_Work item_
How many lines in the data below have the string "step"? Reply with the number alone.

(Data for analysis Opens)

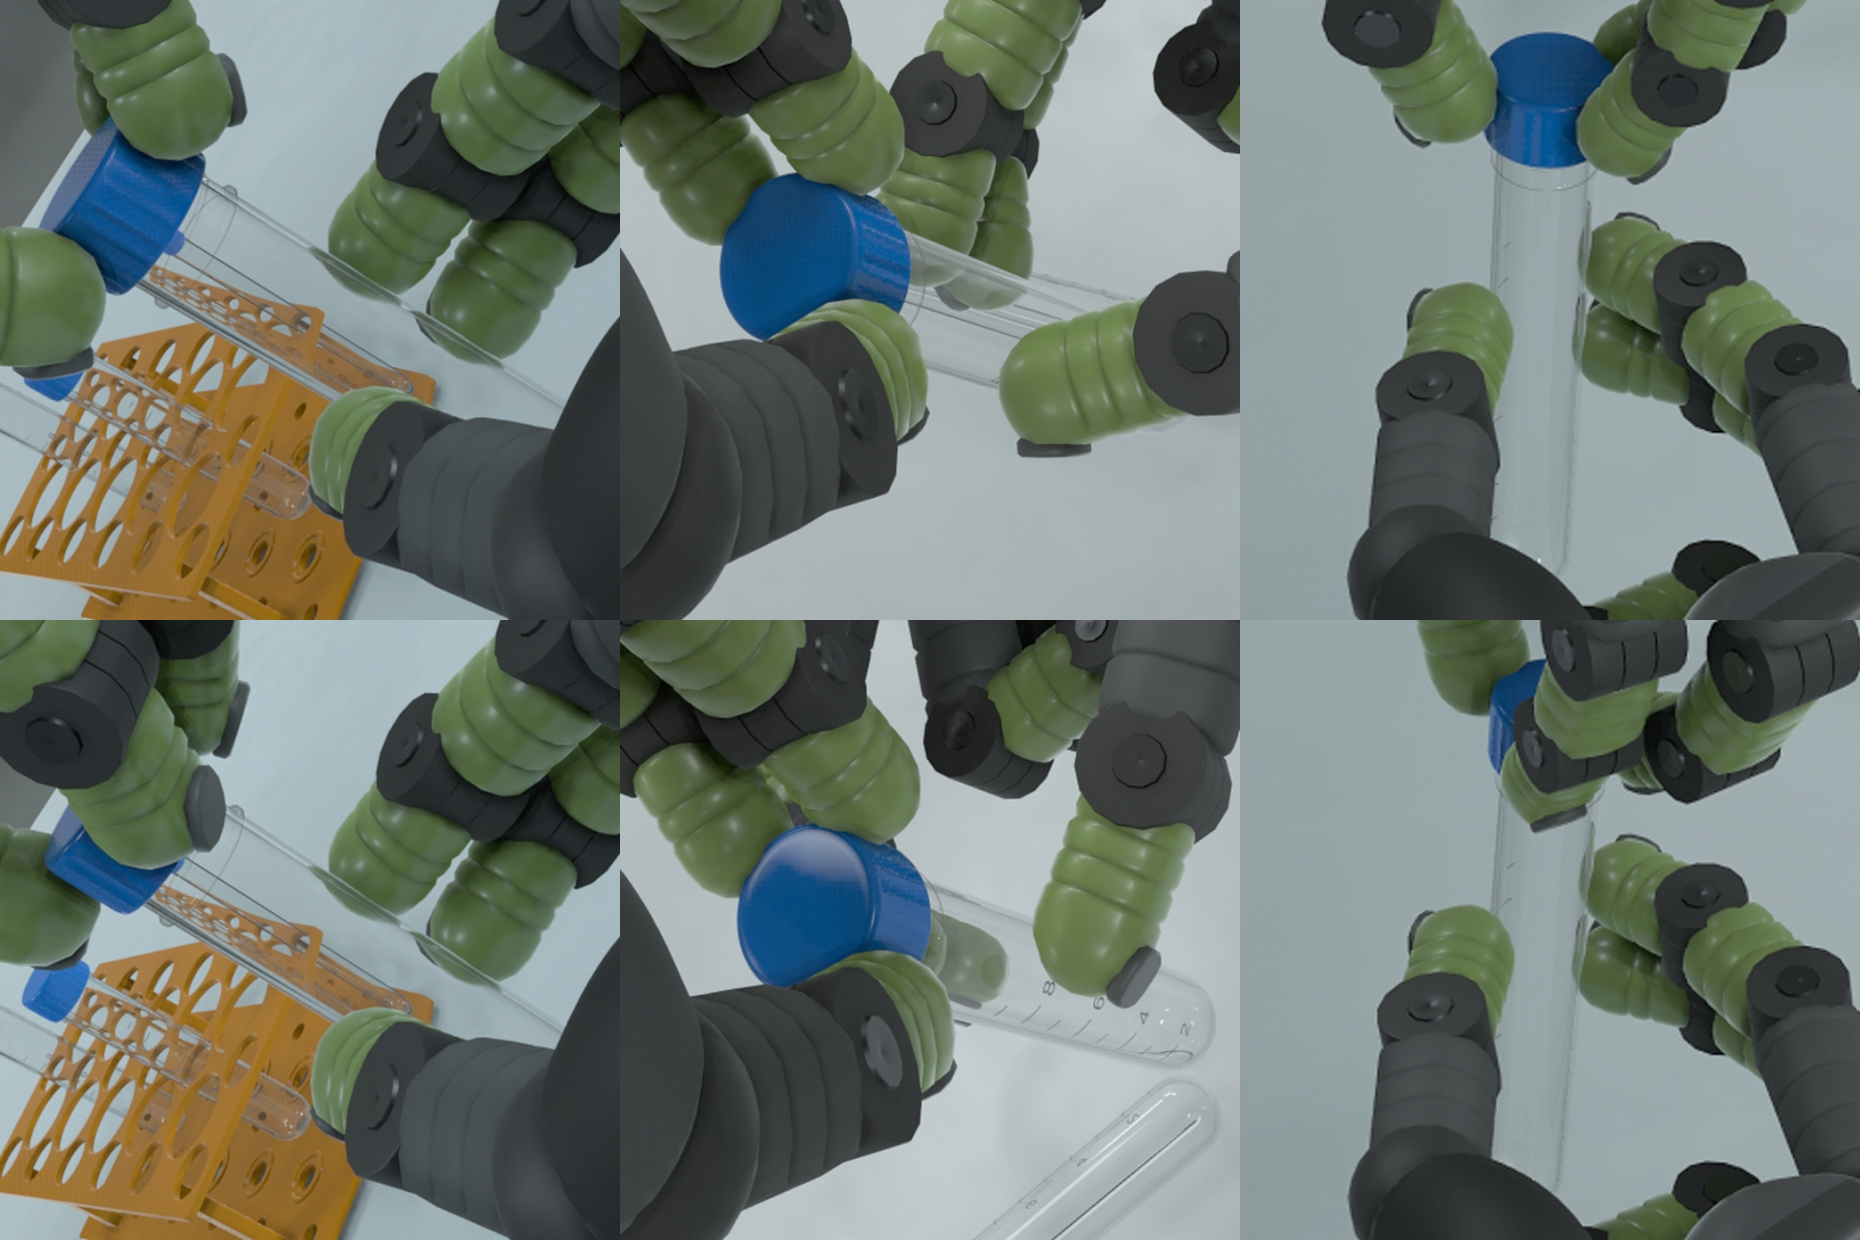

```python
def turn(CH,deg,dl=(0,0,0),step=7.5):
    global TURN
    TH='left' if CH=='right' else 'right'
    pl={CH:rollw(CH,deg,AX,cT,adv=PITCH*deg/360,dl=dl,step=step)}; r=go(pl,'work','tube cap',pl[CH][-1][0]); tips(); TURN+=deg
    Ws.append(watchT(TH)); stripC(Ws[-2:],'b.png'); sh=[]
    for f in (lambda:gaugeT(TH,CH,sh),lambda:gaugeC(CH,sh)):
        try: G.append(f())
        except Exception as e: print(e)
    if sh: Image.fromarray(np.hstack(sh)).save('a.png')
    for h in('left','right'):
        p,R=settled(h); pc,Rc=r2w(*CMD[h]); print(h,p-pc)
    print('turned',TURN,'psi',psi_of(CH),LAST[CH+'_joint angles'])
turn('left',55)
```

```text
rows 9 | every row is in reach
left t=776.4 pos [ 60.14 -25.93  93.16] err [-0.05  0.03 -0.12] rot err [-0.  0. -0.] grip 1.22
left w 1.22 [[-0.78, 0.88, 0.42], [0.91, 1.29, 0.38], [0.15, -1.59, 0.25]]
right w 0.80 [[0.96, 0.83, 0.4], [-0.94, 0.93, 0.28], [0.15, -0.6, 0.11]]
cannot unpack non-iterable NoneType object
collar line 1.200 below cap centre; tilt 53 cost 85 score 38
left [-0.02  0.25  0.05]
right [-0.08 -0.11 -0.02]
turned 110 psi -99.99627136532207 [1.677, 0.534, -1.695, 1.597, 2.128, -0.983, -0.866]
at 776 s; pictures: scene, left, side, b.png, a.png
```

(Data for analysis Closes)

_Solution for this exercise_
2